Li Da-Jiang, Verma Dinesh, Mosbruger Tim, Swaminathan Sankar
Division of Infectious Diseases, Department of Internal Medicine, University of Utah School of Medicine, Salt Lake City, Utah, United States of America.
Huntsman Cancer Institute, University of Utah School of Medicine, Salt Lake City, Utah, United States of America.
PLoS Pathog. 2014 Jan;10(1):e1003880. doi: 10.1371/journal.ppat.1003880. Epub 2014 Jan 9.

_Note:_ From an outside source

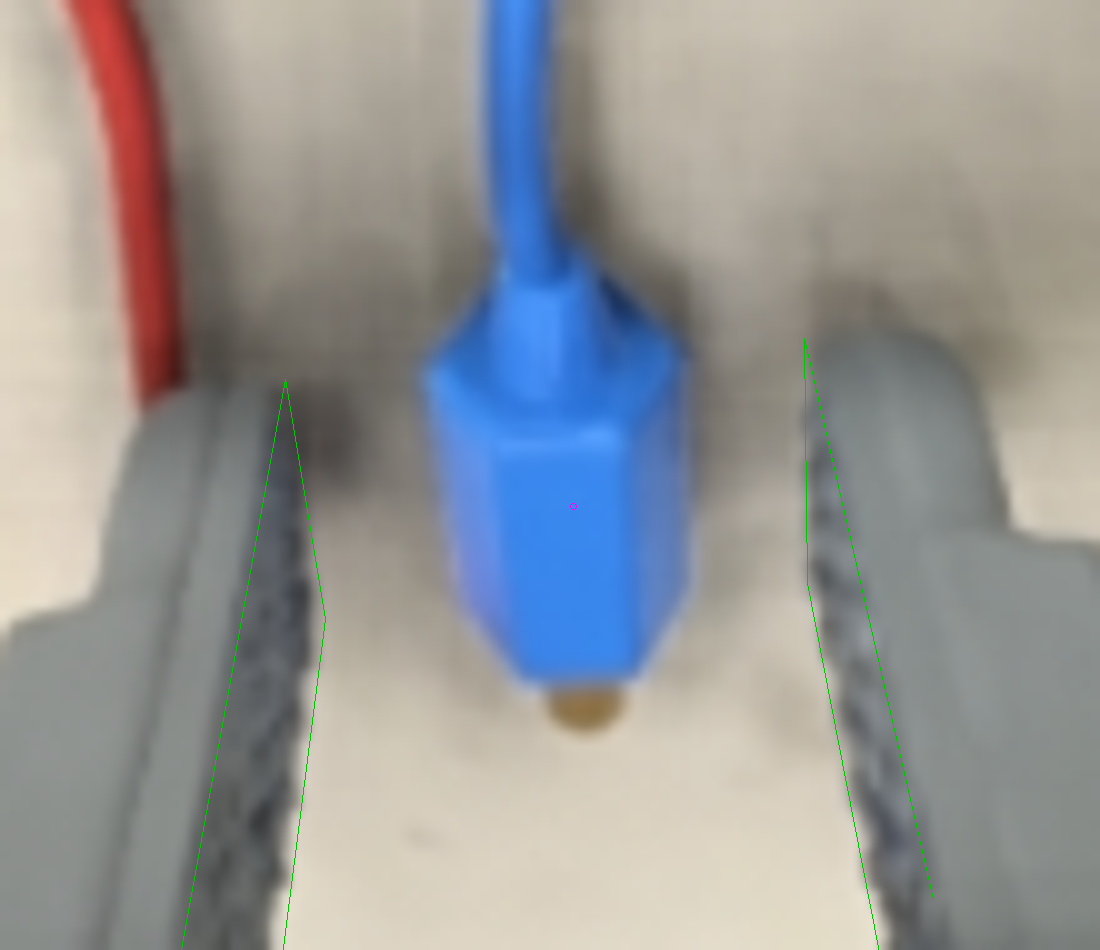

Kaposi's sarcoma-associated herpesvirus (KSHV) is a human herpesvirus that causes Kaposi's sarcoma and is associated with the development of lymphoproliferative diseases. KSHV reactivation from latency and virion production is dependent on efficient transcription of over eighty lytic cycle genes and viral DNA replication. CTCF and cohesin, cellular proteins that cooperatively regulate gene expression and mediate long-range DNA interactions, have been shown to bind at specific sites in herpesvirus genomes. CTCF and cohesin regulate KSHV gene expression during latency and may also control lytic reactivation, although their role in lytic gene expression remains incompletely characterized. Here, we analyze the dynamic changes in CTCF and cohesin binding that occur during the process of KSHV viral reactivation and virion production by high resolution chromatin immunoprecipitation and deep sequencing (ChIP-Seq) and show that both proteins dissociate from viral genomes in kinetically and spatially distinct patterns. By utilizing siRNAs to specifically deplete CTCF and Rad21, a cohesin component, we demonstrate that both proteins are potent restriction factors for KSHV replication, with cohesin knockdown leading to hundred-fold increases in viral yield. High-throughput RNA sequencing was used to characterize the transcriptional effects of CTCF and cohesin depletion, and demonstrated that both proteins have complex and global effects on KSHV lytic transcription. Specifically, both proteins act as positive factors for viral transcription initially but subsequently inhibit KSHV lytic transcription, such that their net effect is to limit KSHV RNA accumulation. Cohesin is a more potent inhibitor of KSHV transcription than CTCF but both proteins are also required for efficient transcription of a subset of KSHV genes. These data reveal novel effects of CTCF and cohesin on transcription from a relatively small genome that resemble their effects on the cellular genome by acting as gene-specific activators of some promoters, but differ in acting as global negative regulators of transcription.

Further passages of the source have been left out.